«Il piano Cimino non si farà. E’ quello che vuole la maggioranza, è quello che dice il programma ed è quello che ha stabilito il Consiglio comunale».
Raramente, in questi sei anni di Amministrazione, il sindaco è riuscito a mettere tutti d’accordo. Oggi, invece, con una sola dichiarazione, potrebbe riuscire a serrare le fila della sua maggioranza ed a placare (forse solo per qualche giorno) gli animi dei commercianti e degli ambientalisti tarantini.
Da qualche settimana è ripartito l’iter del piano Cimino. Un progetto che gira per i corridoi degli uffici comunali da almeno un decennio.

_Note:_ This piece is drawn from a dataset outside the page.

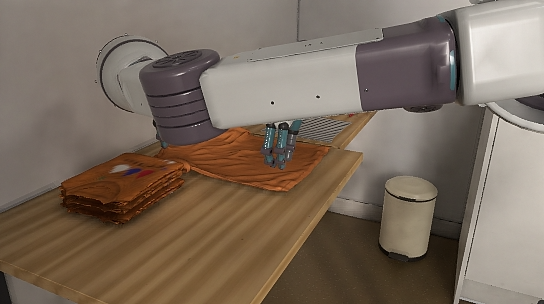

Qualche lieve modifica è più che sufficiente a rimettere tutto in discussione, alimentando le speranze dei proprietari dei terreni che, nel corso di questi anni, hanno scritto a più riprese a Stefàno chiedendo di poter costruire. Invece, nulla. Anche questa volta, il piano Cimino, comparto 3.2 o ex Sircom, che dir si voglia, tornerà in uno dei cassetti impolverati di Palazzo di Città.
Il sindaco Ippazio Stefàno, nel corso di una nostra intervista, spiega le ragioni dell’ennesima stoppata, in piena corsa, del progetto che prevede la realizzazione di centri commerciali, 1.000 alloggi e, soprattutto, l’ampliamento dell’Auchan. In totale 1.125.000 di metri cubi di cemento.

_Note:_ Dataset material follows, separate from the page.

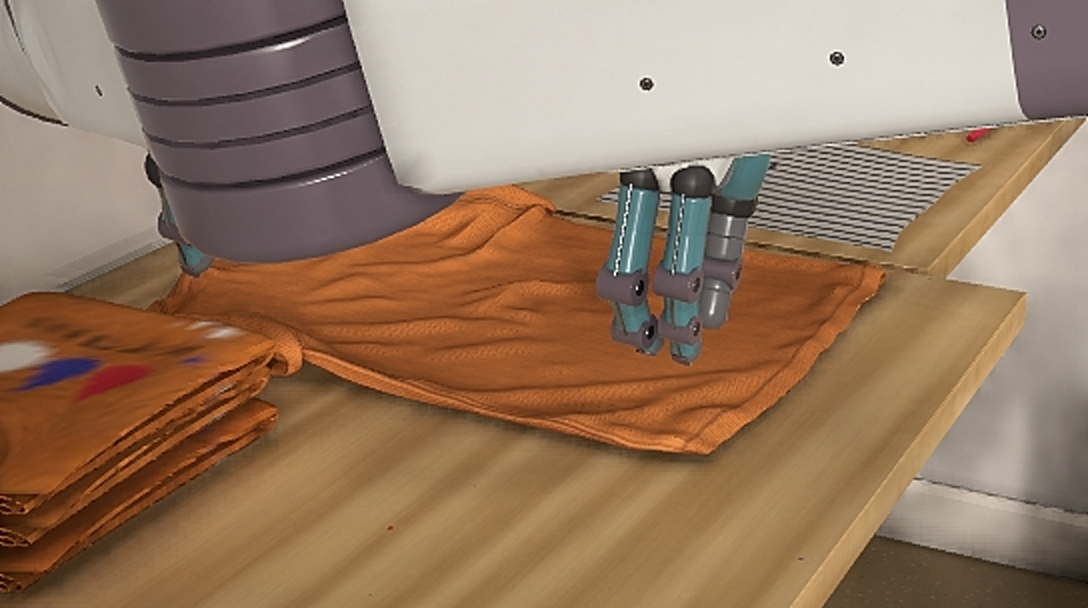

Allora sindaco, sul piano Cimino si sono espressi tutti: contrari Pd, Sel e le forze politiche d’opposizione. Nei giorni scorsi sono intervenuti per esprimere dissenso anche commercianti, ambientalisti e architetti. Ci piacerebbe capire il suo parere.

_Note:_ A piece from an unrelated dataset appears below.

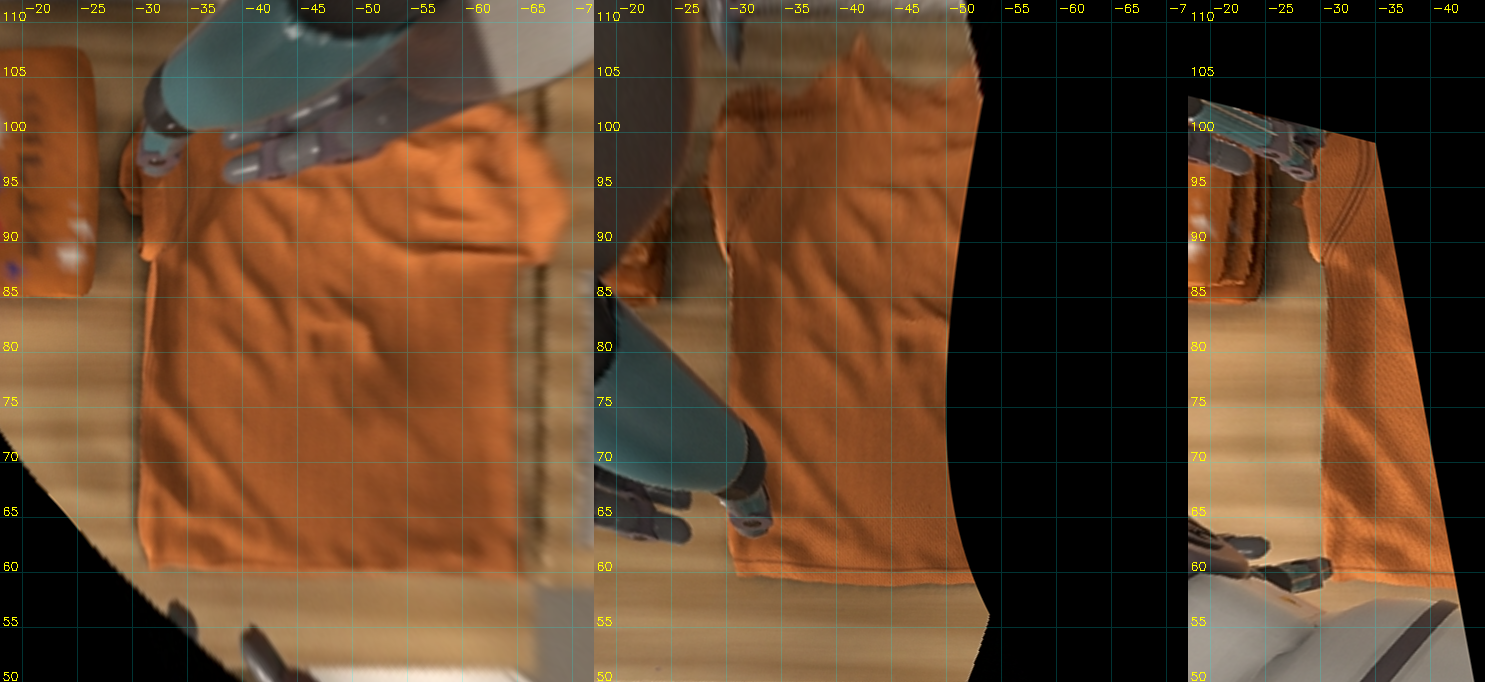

«Esiste una maggioranza, esiste un programma e c’è il parere espresso dal Consiglio comunale. Sono queste le cose che contano. Se poi qualche singolo vuole avviare un confronto non c’è problema. In democrazia bisogna dare spazio a tutti».
Si farà o no il piano Cimino?
«Abbiamo dei confini da rispettare. Dobbiamo rigenerare. Il piano Cimino non si farà. E’ quello che vuole la maggioranza, è quello che dice il programma ed è quello che ha stabilito il consiglio comunale».
Quel piano però, nonostante tutto, è stato stilato nel silenzio generale…
«Fu presentata in Consiglio una proposta che teneva in considerazione solo un particolare e non una visione generale della città. Io chiesi all’architetto Rufolo cosa dovevamo fare perchè sono un politico, non un tecnico. Era più logico guardare al generale. E così abbiamo fatto».
Cosa si sente di dire ai proprietari dei terreni che da anni chiedono di costruire?
«Ci sono dei limiti e delle posizioni ben chiare. Se ci sono dei diritti dimenticati riguarderemo e valuteremo. Ma non si può guardare la città un pezzo per volta».